Chinese automotive brands have dramatically increased sales of plug-in hybrids in Europe and took almost 30% of this segment in March 2026. Bloomberg writes about this, citing data from Dataforce analysts.
Sales of such cars increased more than four times compared to the same period last year.
In total, Chinese cars took 9.4% of the European market in March. Sales almost doubled year-on-year to 140,094 units.
BYD was the main driver of growth, in particular thanks to its Seal U and Atto 2 models. High demand was also recorded for plug-in hybrids from Chery, including Jaecoo and Omoda.
The popularity of Chinese cars is attributed to lower prices and a focus on technology.
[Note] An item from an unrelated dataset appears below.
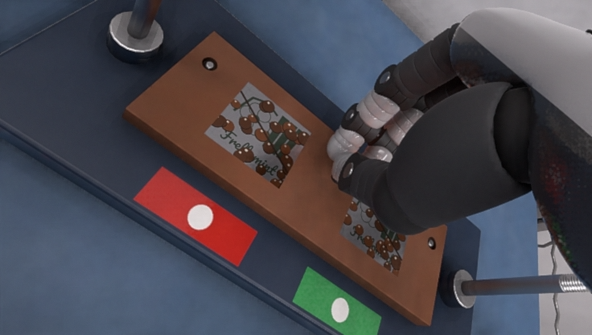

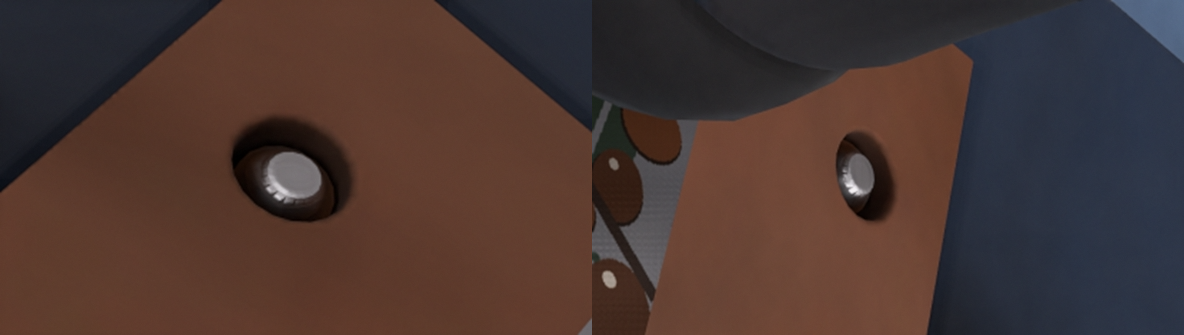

The EU’s duties on Chinese-made electric vehicles did not stop the growth of their market share.
European manufacturers are simultaneously facing declining sales in China and rising costs due to US trade restrictions. This is increasing competition in their main market.
Chinese companies are also considering localising production in Europe. In particular, Stellantis is in talks with Dongfeng about joint production, and Xpeng plans to expand its production capacity outside of China from 2026.
In the UK, the Jaecoo 7 model became the best-selling car of the month for the first time, ahead of the Ford Puma and Nissan Qashqai.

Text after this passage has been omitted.